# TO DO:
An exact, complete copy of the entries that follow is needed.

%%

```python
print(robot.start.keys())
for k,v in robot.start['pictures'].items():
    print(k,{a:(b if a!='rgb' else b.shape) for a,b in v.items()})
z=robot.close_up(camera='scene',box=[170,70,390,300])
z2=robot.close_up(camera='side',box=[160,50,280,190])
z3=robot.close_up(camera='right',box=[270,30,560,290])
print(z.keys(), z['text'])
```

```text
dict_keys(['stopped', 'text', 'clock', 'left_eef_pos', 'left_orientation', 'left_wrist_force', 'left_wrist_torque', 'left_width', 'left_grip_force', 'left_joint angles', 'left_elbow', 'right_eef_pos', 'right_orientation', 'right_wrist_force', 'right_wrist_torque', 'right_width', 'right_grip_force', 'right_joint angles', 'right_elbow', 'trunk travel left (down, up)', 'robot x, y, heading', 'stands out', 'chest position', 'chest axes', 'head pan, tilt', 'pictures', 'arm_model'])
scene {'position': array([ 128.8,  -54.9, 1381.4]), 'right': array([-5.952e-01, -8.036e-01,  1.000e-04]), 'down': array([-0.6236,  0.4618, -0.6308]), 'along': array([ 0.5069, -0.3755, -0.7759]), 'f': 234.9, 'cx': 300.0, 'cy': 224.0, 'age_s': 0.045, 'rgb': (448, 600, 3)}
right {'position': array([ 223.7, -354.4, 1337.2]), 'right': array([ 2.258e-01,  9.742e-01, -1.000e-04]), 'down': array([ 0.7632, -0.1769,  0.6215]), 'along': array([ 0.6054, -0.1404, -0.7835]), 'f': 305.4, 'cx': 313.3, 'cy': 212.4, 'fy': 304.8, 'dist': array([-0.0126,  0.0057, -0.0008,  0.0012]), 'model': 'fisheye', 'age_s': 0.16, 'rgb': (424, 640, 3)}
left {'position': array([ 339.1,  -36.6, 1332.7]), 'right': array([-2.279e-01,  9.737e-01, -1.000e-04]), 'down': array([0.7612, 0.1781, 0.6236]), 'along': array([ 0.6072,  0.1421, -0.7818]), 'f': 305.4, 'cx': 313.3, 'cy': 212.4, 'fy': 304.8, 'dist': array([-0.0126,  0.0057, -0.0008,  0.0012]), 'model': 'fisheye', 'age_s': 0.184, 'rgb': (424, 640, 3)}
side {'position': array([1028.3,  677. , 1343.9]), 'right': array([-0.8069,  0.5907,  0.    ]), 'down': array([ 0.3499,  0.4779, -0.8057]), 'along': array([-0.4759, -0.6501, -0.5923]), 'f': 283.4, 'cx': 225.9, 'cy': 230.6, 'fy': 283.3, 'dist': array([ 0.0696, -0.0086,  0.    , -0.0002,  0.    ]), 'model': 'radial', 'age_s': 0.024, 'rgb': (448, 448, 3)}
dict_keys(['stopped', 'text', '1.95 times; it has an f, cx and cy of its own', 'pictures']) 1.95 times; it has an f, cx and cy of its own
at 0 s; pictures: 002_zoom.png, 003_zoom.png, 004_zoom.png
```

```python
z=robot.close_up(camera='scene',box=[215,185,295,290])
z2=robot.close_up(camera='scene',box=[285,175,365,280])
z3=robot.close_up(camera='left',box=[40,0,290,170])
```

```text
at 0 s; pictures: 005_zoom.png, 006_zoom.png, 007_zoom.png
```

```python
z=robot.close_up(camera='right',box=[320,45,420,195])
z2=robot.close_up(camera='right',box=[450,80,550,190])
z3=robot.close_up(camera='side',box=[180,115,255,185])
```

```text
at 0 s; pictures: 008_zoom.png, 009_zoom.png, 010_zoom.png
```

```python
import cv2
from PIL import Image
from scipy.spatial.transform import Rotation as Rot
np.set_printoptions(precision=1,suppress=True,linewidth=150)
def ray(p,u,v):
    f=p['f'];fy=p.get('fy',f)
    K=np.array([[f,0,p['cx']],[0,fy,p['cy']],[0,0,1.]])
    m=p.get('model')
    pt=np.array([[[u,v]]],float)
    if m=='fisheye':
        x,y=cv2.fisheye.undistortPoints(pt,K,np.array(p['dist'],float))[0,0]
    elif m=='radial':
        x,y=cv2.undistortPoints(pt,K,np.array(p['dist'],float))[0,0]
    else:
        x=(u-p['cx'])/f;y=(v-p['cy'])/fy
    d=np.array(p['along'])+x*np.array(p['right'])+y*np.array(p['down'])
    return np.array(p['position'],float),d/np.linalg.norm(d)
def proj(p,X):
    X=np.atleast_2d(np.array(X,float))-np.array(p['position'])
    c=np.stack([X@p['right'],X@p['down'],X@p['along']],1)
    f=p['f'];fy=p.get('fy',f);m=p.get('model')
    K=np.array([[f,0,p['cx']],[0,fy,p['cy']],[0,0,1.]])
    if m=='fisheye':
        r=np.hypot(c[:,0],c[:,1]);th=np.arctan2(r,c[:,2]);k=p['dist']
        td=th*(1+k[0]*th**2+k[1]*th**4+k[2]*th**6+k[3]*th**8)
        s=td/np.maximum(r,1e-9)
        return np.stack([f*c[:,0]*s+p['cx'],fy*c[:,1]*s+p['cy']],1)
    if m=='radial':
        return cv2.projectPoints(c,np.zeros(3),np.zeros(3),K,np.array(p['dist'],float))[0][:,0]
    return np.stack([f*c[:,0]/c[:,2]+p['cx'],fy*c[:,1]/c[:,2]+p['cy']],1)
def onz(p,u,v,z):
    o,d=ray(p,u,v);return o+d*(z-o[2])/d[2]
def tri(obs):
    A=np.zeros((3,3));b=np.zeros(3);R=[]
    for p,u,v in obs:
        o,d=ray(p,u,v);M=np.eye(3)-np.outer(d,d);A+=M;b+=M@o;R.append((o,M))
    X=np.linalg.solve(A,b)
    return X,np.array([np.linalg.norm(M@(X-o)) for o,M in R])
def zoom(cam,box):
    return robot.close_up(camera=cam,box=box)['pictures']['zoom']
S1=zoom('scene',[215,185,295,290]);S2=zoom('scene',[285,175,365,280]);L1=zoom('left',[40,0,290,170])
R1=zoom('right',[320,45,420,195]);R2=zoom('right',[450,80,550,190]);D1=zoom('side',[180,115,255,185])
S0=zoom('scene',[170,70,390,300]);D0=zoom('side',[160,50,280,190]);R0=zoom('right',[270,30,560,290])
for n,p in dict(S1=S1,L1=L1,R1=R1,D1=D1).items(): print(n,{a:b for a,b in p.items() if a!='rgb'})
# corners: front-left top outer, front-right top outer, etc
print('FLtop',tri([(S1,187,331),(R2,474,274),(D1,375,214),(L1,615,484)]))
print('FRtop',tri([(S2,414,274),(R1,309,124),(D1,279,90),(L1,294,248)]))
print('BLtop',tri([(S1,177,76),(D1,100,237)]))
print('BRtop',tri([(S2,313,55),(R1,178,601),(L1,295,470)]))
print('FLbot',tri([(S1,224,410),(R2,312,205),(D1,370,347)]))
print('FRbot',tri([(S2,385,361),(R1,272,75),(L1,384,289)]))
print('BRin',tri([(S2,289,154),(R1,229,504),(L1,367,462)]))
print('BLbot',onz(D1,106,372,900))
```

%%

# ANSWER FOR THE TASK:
```python
print(robot.start.keys())
for k,v in robot.start['pictures'].items():
    print(k,{a:(b if a!='rgb' else b.shape) for a,b in v.items()})
z=robot.close_up(camera='scene',box=[170,70,390,300])
z2=robot.close_up(camera='side',box=[160,50,280,190])
z3=robot.close_up(camera='right',box=[270,30,560,290])
print(z.keys(), z['text'])
```

```text
dict_keys(['stopped', 'text', 'clock', 'left_eef_pos', 'left_orientation', 'left_wrist_force', 'left_wrist_torque', 'left_width', 'left_grip_force', 'left_joint angles', 'left_elbow', 'right_eef_pos', 'right_orientation', 'right_wrist_force', 'right_wrist_torque', 'right_width', 'right_grip_force', 'right_joint angles', 'right_elbow', 'trunk travel left (down, up)', 'robot x, y, heading', 'stands out', 'chest position', 'chest axes', 'head pan, tilt', 'pictures', 'arm_model'])
scene {'position': array([ 128.8,  -54.9, 1381.4]), 'right': array([-5.952e-01, -8.036e-01,  1.000e-04]), 'down': array([-0.6236,  0.4618, -0.6308]), 'along': array([ 0.5069, -0.3755, -0.7759]), 'f': 234.9, 'cx': 300.0, 'cy': 224.0, 'age_s': 0.045, 'rgb': (448, 600, 3)}
right {'position': array([ 223.7, -354.4, 1337.2]), 'right': array([ 2.258e-01,  9.742e-01, -1.000e-04]), 'down': array([ 0.7632, -0.1769,  0.6215]), 'along': array([ 0.6054, -0.1404, -0.7835]), 'f': 305.4, 'cx': 313.3, 'cy': 212.4, 'fy': 304.8, 'dist': array([-0.0126,  0.0057, -0.0008,  0.0012]), 'model': 'fisheye', 'age_s': 0.16, 'rgb': (424, 640, 3)}
left {'position': array([ 339.1,  -36.6, 1332.7]), 'right': array([-2.279e-01,  9.737e-01, -1.000e-04]), 'down': array([0.7612, 0.1781, 0.6236]), 'along': array([ 0.6072,  0.1421, -0.7818]), 'f': 305.4, 'cx': 313.3, 'cy': 212.4, 'fy': 304.8, 'dist': array([-0.0126,  0.0057, -0.0008,  0.0012]), 'model': 'fisheye', 'age_s': 0.184, 'rgb': (424, 640, 3)}
side {'position': array([1028.3,  677. , 1343.9]), 'right': array([-0.8069,  0.5907,  0.    ]), 'down': array([ 0.3499,  0.4779, -0.8057]), 'along': array([-0.4759, -0.6501, -0.5923]), 'f': 283.4, 'cx': 225.9, 'cy': 230.6, 'fy': 283.3, 'dist': array([ 0.0696, -0.0086,  0.    , -0.0002,  0.    ]), 'model': 'radial', 'age_s': 0.024, 'rgb': (448, 448, 3)}
dict_keys(['stopped', 'text', '1.95 times; it has an f, cx and cy of its own', 'pictures']) 1.95 times; it has an f, cx and cy of its own
at 0 s; pictures: 002_zoom.png, 003_zoom.png, 004_zoom.png
```

```python
z=robot.close_up(camera='scene',box=[215,185,295,290])
z2=robot.close_up(camera='scene',box=[285,175,365,280])
z3=robot.close_up(camera='left',box=[40,0,290,170])
```

```text
at 0 s; pictures: 005_zoom.png, 006_zoom.png, 007_zoom.png
```

```python
z=robot.close_up(camera='right',box=[320,45,420,195])
z2=robot.close_up(camera='right',box=[450,80,550,190])
z3=robot.close_up(camera='side',box=[180,115,255,185])
```

```text
at 0 s; pictures: 008_zoom.png, 009_zoom.png, 010_zoom.png
```

```python
import cv2
from PIL import Image
from scipy.spatial.transform import Rotation as Rot
np.set_printoptions(precision=1,suppress=True,linewidth=150)
def ray(p,u,v):
    f=p['f'];fy=p.get('fy',f)
    K=np.array([[f,0,p['cx']],[0,fy,p['cy']],[0,0,1.]])
    m=p.get('model')
    pt=np.array([[[u,v]]],float)
    if m=='fisheye':
        x,y=cv2.fisheye.undistortPoints(pt,K,np.array(p['dist'],float))[0,0]
    elif m=='radial':
        x,y=cv2.undistortPoints(pt,K,np.array(p['dist'],float))[0,0]
    else:
        x=(u-p['cx'])/f;y=(v-p['cy'])/fy
    d=np.array(p['along'])+x*np.array(p['right'])+y*np.array(p['down'])
    return np.array(p['position'],float),d/np.linalg.norm(d)
def proj(p,X):
    X=np.atleast_2d(np.array(X,float))-np.array(p['position'])
    c=np.stack([X@p['right'],X@p['down'],X@p['along']],1)
    f=p['f'];fy=p.get('fy',f);m=p.get('model')
    K=np.array([[f,0,p['cx']],[0,fy,p['cy']],[0,0,1.]])
    if m=='fisheye':
        r=np.hypot(c[:,0],c[:,1]);th=np.arctan2(r,c[:,2]);k=p['dist']
        td=th*(1+k[0]*th**2+k[1]*th**4+k[2]*th**6+k[3]*th**8)
        s=td/np.maximum(r,1e-9)
        return np.stack([f*c[:,0]*s+p['cx'],fy*c[:,1]*s+p['cy']],1)
    if m=='radial':
        return cv2.projectPoints(c,np.zeros(3),np.zeros(3),K,np.array(p['dist'],float))[0][:,0]
    return np.stack([f*c[:,0]/c[:,2]+p['cx'],fy*c[:,1]/c[:,2]+p['cy']],1)
def onz(p,u,v,z):
    o,d=ray(p,u,v);return o+d*(z-o[2])/d[2]
def tri(obs):
    A=np.zeros((3,3));b=np.zeros(3);R=[]
    for p,u,v in obs:
        o,d=ray(p,u,v);M=np.eye(3)-np.outer(d,d);A+=M;b+=M@o;R.append((o,M))
    X=np.linalg.solve(A,b)
    return X,np.array([np.linalg.norm(M@(X-o)) for o,M in R])
def zoom(cam,box):
    return robot.close_up(camera=cam,box=box)['pictures']['zoom']
S1=zoom('scene',[215,185,295,290]);S2=zoom('scene',[285,175,365,280]);L1=zoom('left',[40,0,290,170])
R1=zoom('right',[320,45,420,195]);R2=zoom('right',[450,80,550,190]);D1=zoom('side',[180,115,255,185])
S0=zoom('scene',[170,70,390,300]);D0=zoom('side',[160,50,280,190]);R0=zoom('right',[270,30,560,290])
for n,p in dict(S1=S1,L1=L1,R1=R1,D1=D1).items(): print(n,{a:b for a,b in p.items() if a!='rgb'})
# corners: front-left top outer, front-right top outer, etc
print('FLtop',tri([(S1,187,331),(R2,474,274),(D1,375,214),(L1,615,484)]))
print('FRtop',tri([(S2,414,274),(R1,309,124),(D1,279,90),(L1,294,248)]))
print('BLtop',tri([(S1,177,76),(D1,100,237)]))
print('BRtop',tri([(S2,313,55),(R1,178,601),(L1,295,470)]))
print('FLbot',tri([(S1,224,410),(R2,312,205),(D1,370,347)]))
print('FRbot',tri([(S2,385,361),(R1,272,75),(L1,384,289)]))
print('BRin',tri([(S2,289,154),(R1,229,504),(L1,367,462)]))
print('BLbot',onz(D1,106,372,900))
```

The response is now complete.